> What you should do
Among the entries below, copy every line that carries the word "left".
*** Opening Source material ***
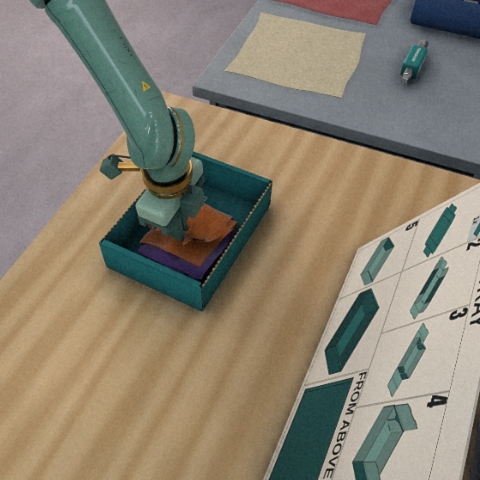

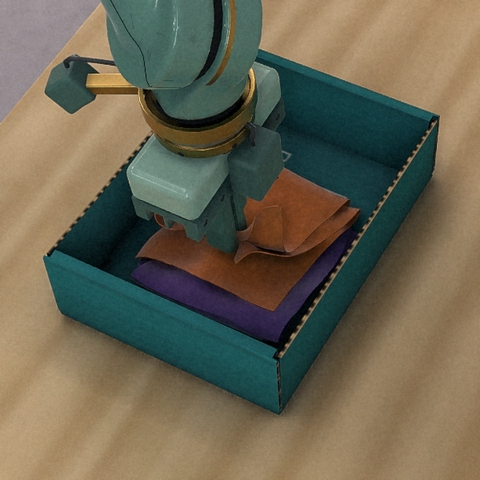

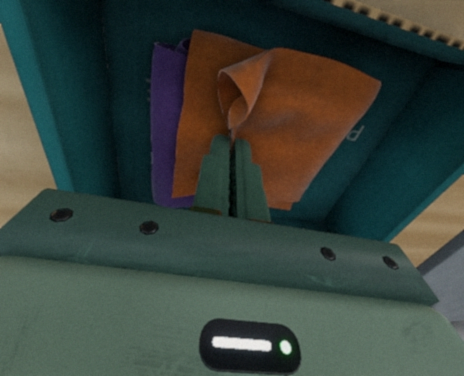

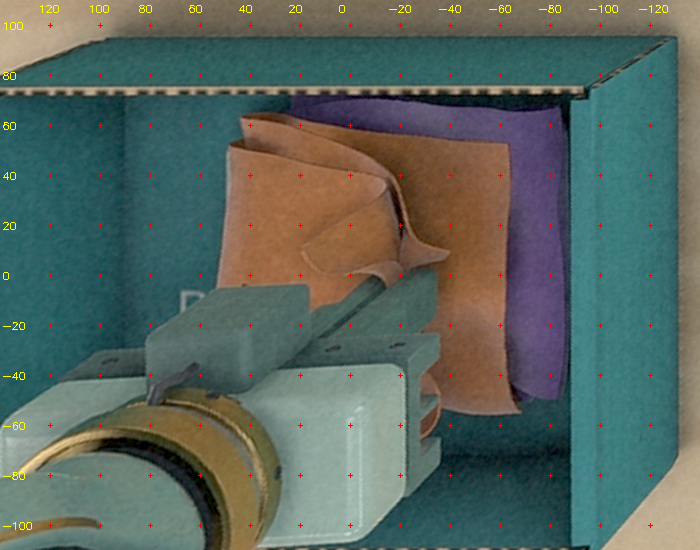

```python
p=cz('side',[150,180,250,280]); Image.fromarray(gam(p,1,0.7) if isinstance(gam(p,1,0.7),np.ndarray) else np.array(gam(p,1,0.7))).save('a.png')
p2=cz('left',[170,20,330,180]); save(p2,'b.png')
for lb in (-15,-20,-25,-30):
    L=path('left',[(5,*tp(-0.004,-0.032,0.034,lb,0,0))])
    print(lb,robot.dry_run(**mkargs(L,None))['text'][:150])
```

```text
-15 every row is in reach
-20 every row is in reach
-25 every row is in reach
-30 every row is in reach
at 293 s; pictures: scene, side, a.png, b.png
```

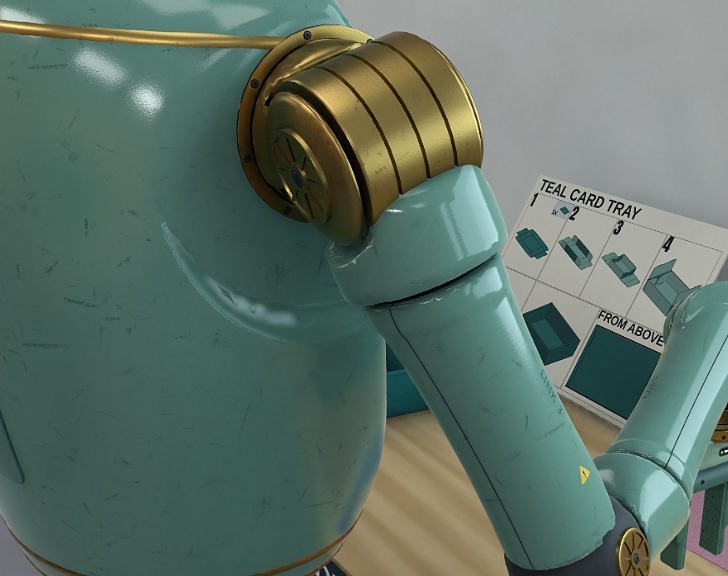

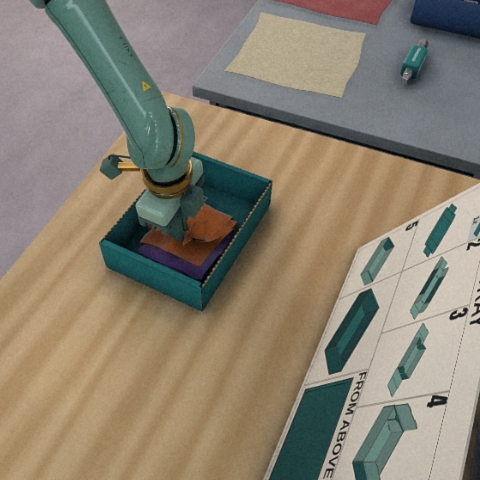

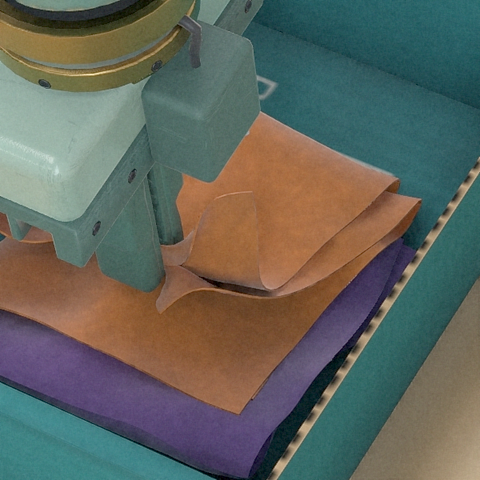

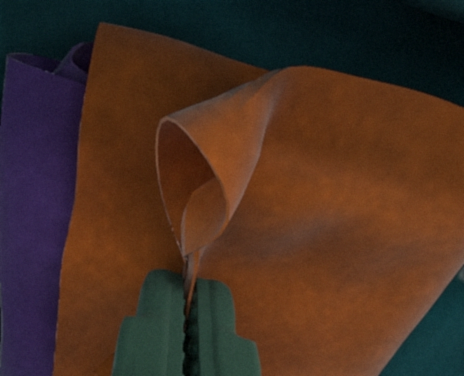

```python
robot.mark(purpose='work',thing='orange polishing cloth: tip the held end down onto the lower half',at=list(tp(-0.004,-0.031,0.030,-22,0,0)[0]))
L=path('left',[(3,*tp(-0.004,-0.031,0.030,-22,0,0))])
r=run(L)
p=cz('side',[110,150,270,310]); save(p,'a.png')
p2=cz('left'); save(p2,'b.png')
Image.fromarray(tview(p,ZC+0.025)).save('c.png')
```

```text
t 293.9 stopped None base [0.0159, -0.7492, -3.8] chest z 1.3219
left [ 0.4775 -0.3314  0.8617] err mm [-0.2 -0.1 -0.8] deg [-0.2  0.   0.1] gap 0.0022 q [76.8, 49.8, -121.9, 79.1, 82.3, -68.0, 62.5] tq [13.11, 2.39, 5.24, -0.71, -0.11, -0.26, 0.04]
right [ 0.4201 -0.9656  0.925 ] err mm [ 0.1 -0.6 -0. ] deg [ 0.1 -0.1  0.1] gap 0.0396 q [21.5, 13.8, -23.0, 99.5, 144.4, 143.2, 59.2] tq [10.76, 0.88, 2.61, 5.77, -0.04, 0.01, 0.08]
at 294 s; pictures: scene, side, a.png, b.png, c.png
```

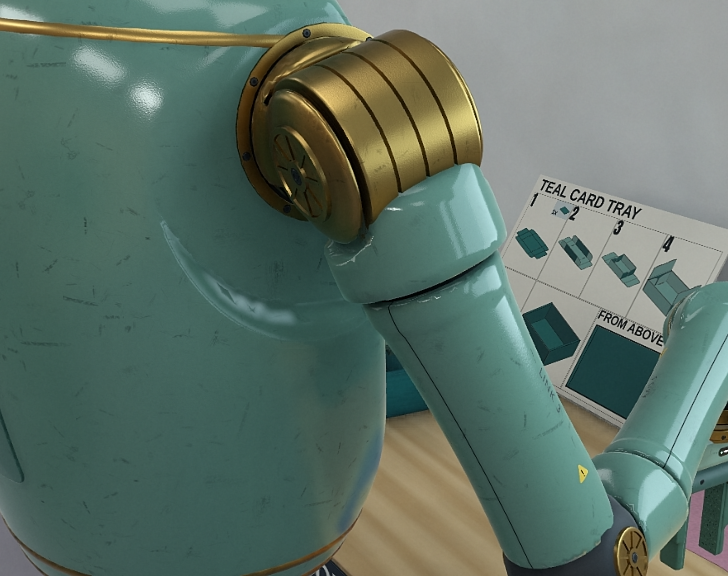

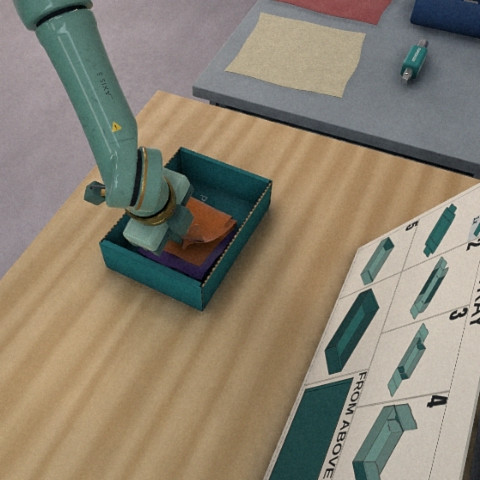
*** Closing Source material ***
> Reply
p2=cz('left',[170,20,330,180]); save(p2,'b.png')
    L=path('left',[(5,*tp(-0.004,-0.032,0.034,lb,0,0))])
L=path('left',[(3,*tp(-0.004,-0.031,0.030,-22,0,0))])
p2=cz('left'); save(p2,'b.png')
left [ 0.4775 -0.3314  0.8617] err mm [-0.2 -0.1 -0.8] deg [-0.2  0.   0.1] gap 0.0022 q [76.8, 49.8, -121.9, 79.1, 82.3, -68.0, 62.5] tq [13.11, 2.39, 5.24, -0.71, -0.11, -0.26, 0.04]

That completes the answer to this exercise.